Chaque auteur s’engage donc à être disponible du 20 au 24 octobre 2015, et devra respecter un horaire très précis dans un cadre strict et bien défini.

Pour faire naître les premiers échanges et donner du sens à la démarche collaborative, 48 heures avant de monter en train, les auteurs se réuniront deux jours à Moncton au Nouveau-Brunswick pour y dresser le canevas de l’œuvre, notamment l’intrigue et les 24 personnages.

Le 23 octobre 2015, 24 minutes avant d’embarquer sur le train à destination de Toronto, chaque auteur tirera au sort le personnage qui va se trouver au cœur de la nouvelle qu’il devra écrire.
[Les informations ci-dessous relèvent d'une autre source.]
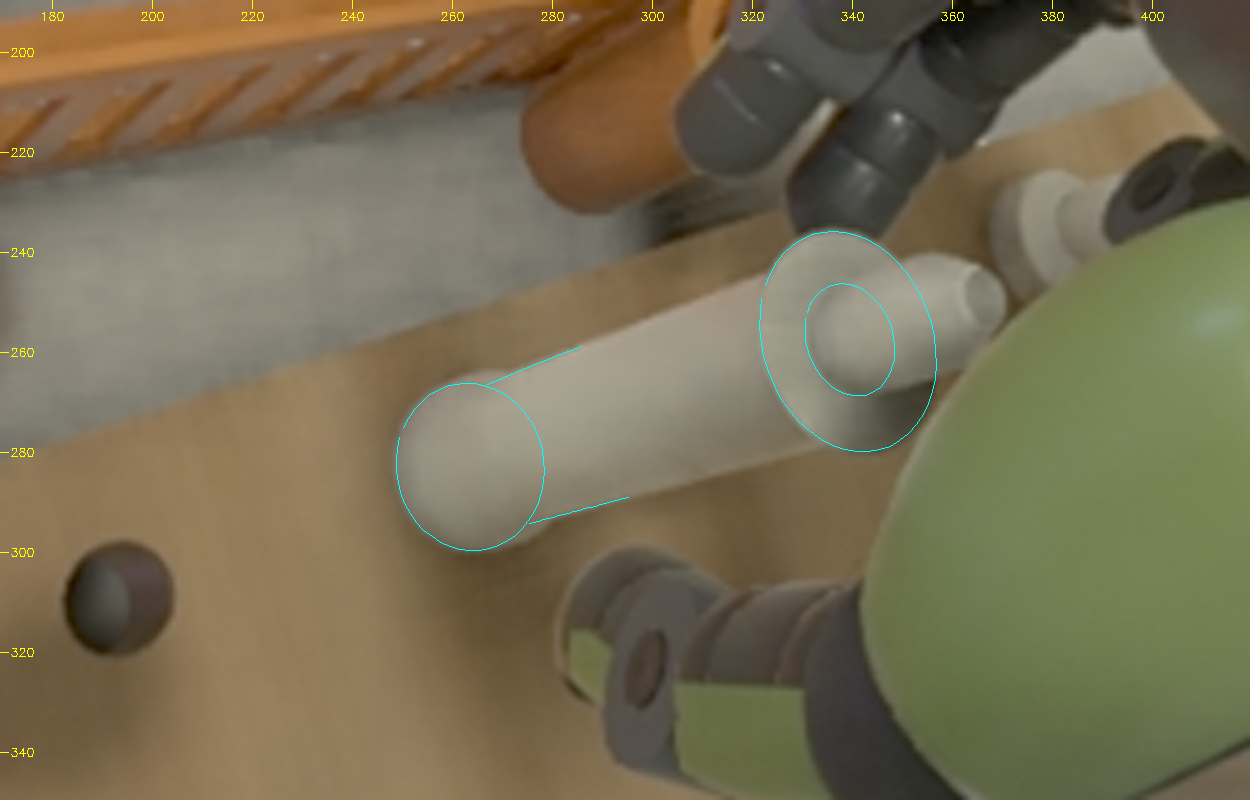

Il aura ensuite 12 heures (de midi à minuit) pour pondre 12 pages, avant de remettre son texte aux correcteurs.

Littérature sous contrainte

Faire ainsi travailler 24 auteurs aux nationalités, parcours de vie et styles différents pour écrire un roman collectif, s’inspire de l’Oulipo, l’ouvroir de littérature potentielle, fondé en 1960 en France par le mathématicien François Le Lionnais et l’écrivain Raymond Queneau, et que nous fait découvrir, du même coup, cette femme dynamique et inspirante qu’est Anne Forrest-Wilson.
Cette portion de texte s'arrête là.